Emily — a wave without looking up from the bowl of fruit balanced in her lap. No performance of interest she didn't actually feel. There was something quietly refreshing about that. Like cool water after a long stretch of rooms where everyone was performing something.
Ava — soft smile, guitar across her lap, a stillness that felt genuine rather than constructed. The room was calmer with her in it. I noticed that the way you notice good weather — gratefully, without quite meaning to.

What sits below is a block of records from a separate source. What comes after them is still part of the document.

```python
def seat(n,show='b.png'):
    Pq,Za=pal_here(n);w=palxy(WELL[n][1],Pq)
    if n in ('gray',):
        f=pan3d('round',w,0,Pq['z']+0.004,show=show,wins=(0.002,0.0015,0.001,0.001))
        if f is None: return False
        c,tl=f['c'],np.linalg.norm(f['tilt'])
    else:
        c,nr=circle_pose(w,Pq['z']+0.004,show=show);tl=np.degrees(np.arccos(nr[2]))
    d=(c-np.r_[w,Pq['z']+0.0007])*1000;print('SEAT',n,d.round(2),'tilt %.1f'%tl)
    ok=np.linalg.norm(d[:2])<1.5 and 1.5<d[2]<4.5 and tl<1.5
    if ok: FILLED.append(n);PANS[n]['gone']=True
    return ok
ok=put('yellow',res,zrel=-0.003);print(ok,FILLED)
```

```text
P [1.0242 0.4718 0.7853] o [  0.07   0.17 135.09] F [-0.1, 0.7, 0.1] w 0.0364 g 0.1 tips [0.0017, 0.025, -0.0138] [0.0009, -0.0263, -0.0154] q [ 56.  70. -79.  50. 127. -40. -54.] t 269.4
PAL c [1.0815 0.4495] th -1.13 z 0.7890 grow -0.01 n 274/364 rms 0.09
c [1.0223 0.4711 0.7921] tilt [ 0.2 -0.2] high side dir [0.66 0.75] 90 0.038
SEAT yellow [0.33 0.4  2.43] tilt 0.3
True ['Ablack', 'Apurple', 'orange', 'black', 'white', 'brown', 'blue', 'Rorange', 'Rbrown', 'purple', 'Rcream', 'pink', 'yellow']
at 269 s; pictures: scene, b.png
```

Julia — warm, measured, the particular brightness of someone who was genuinely glad to be where they were.
And then Evie.
Something happened when I looked at Evie Thompson and I wasn't entirely sure what to do with it. She looked at me with open warmth and underneath the warmth — something else. Something that nudged at the edges of recognition without fully arriving there.
I had never met her.
I was certain of that.
And yet.
I let it go and turned back to Sofia, who had the look of someone with things to say and the energy to say all of them.
"Right—" She clapped her hands together. "Now that we're finally all here—"
"She literally just walked in." Emily said, not looking up.
"And now we are *all here.*" Sofia continued without pause. She turned to me with conspiratorial brightness. "Don't mind Emily. She's our resident realist."
"I prefer *honest,*" Emily corrected. She looked up then — really looked, for the first time. Held it for a moment. "I like her."
The suite went slightly quiet.
I kept my face easy.
"You haven't spoken to her yet." Evie laughed, the sound of it warm and uncomplicated.
"Don't need to." Emily went back to her fruit. "She walked in, read the whole room in three seconds and didn't make it obvious. That's enough for me."
Something moved through my chest that I hadn't expected. Small and warm and slightly inconvenient. Something that felt like relief, maybe. Or the particular quiet pleasure of being seen correctly by someone who wasn't supposed to be able to see you.
I smiled. Genuinely this time, both versions of it landing in exactly the same place.
"I think you're all going to be very hard to leave," I said.
I meant it as a cover story.
But somewhere underneath the strategy — I thought I might actually mean it.